Making Your Decision

Choosing between ABA and RDI for social skills is not about picking a 'winner.' It's about finding the path that feels right for your child and your family. Both approaches have helped many children build deeper connections with others. Start by getting clear on your goals, your child's strengths, and your resources. Then reach out to providers for consultation. If you need a starting point, Get Started with ABA offers a free, no-obligation matching service to connect you with vetted BCBA-led providers in your area - many of whom also know RDI and can offer blended strategies. You are not alone in this journey.

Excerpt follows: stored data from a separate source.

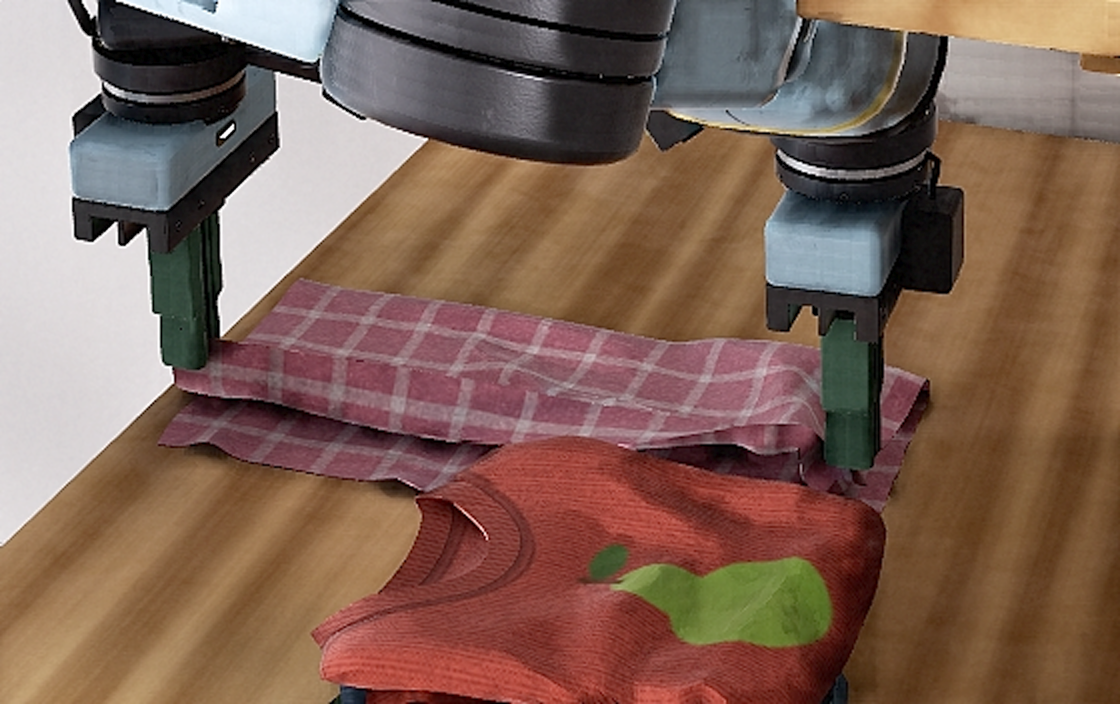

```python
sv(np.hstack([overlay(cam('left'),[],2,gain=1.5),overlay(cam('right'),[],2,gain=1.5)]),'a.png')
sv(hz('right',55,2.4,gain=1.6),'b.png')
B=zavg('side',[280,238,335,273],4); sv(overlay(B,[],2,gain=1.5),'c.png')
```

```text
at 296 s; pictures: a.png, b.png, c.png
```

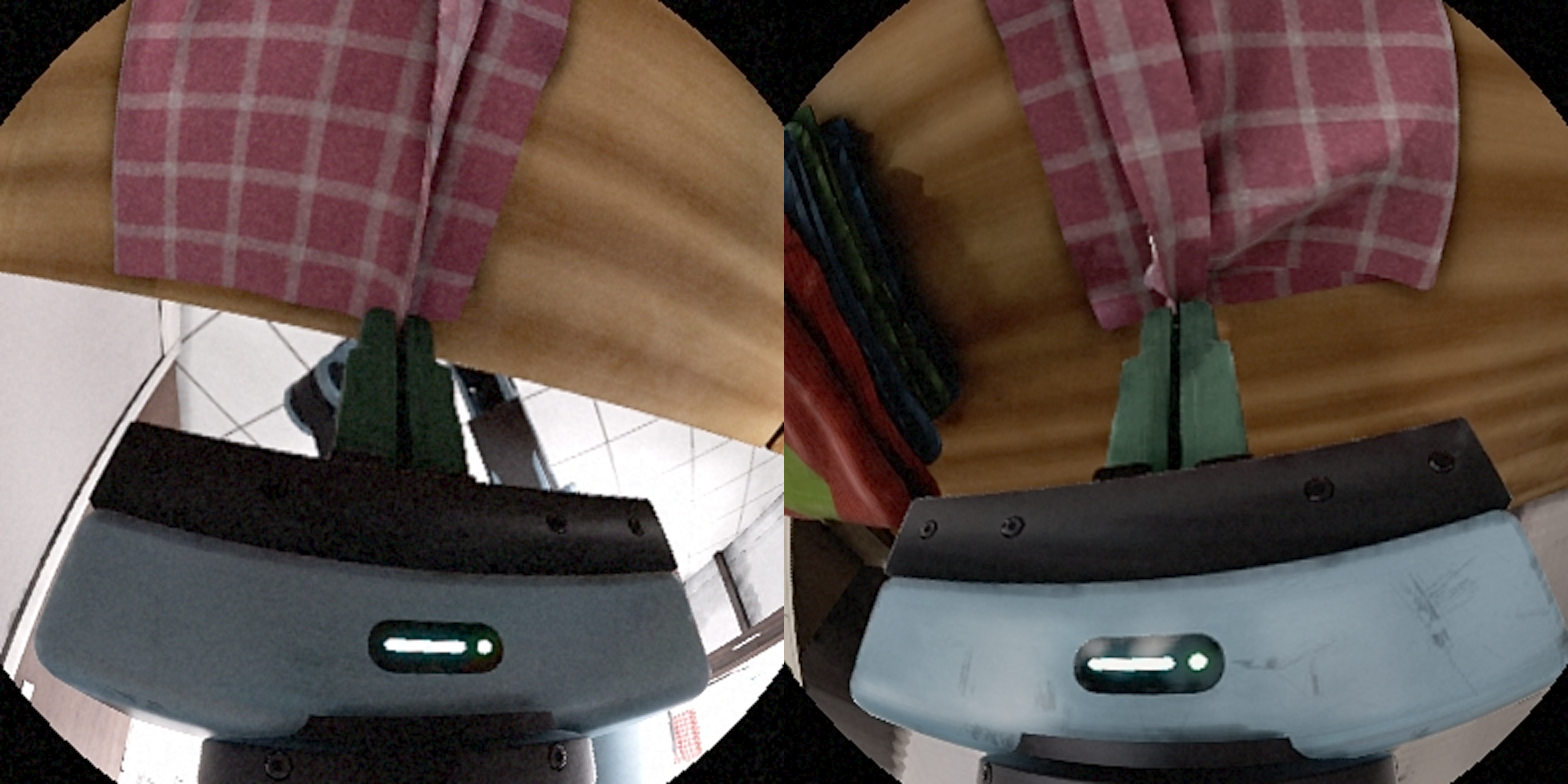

About this guide. Written and reviewed by the Get Started with ABA editorial team. This article is general educational information, not medical advice - please consult a qualified professional such as a BCBA or your pediatrician about your child's needs. Last updated June 2026.

Frequently asked questions

What is the main difference between ABA and RDI for social skills?

ABA uses structured, data-driven teaching to build specific social behaviors like eye contact and turn-taking. RDI focuses on developing flexible thinking and relational abilities through parent-led, everyday interactions. The core difference is between learning isolated skills versus building dynamic intelligence.

Which approach is more effective for teaching social skills to children with autism?

Effectiveness depends on the child and family. ABA has decades of research supporting its ability to teach discrete social skills and is often recommended by professionals. RDI is newer but valued by families who prefer a relationship-based, low-intensity model. Many children succeed with a combination of both.

Is RDI covered by insurance like ABA often is?

No, RDI is rarely covered by insurance because it is considered an educational or developmental program rather than a medical treatment. ABA is widely covered by private insurance and Medicaid in most states. Check with your insurance provider and a free matching service to explore options.

Can I combine ABA and RDI for social skills?

Yes, some families use ABA to build foundational skills and RDI to encourage generalization into real relationships. This blended approach requires coordination between the ABA provider and the RDI consultant to ensure consistency. A free matching service can help you find providers open to collaboration.

How do I know if my child is a good candidate for RDI?

RDI works best for children who have some language and basic social motivation and benefit from low-pressure, parent-led interaction. It also requires parents to be consistently available and committed to training. A consultation with a certified RDI consultant can help determine fit.

What should I look for when choosing an ABA provider for social skills?

Ensure the supervising clinician is a BCBA with experience in social skills programming. Ask how they individualize goals, track progress, and support generalization. Look for a warm, respectful interaction style. A free matching service like Get Started with ABA can connect you with vetted providers in your area.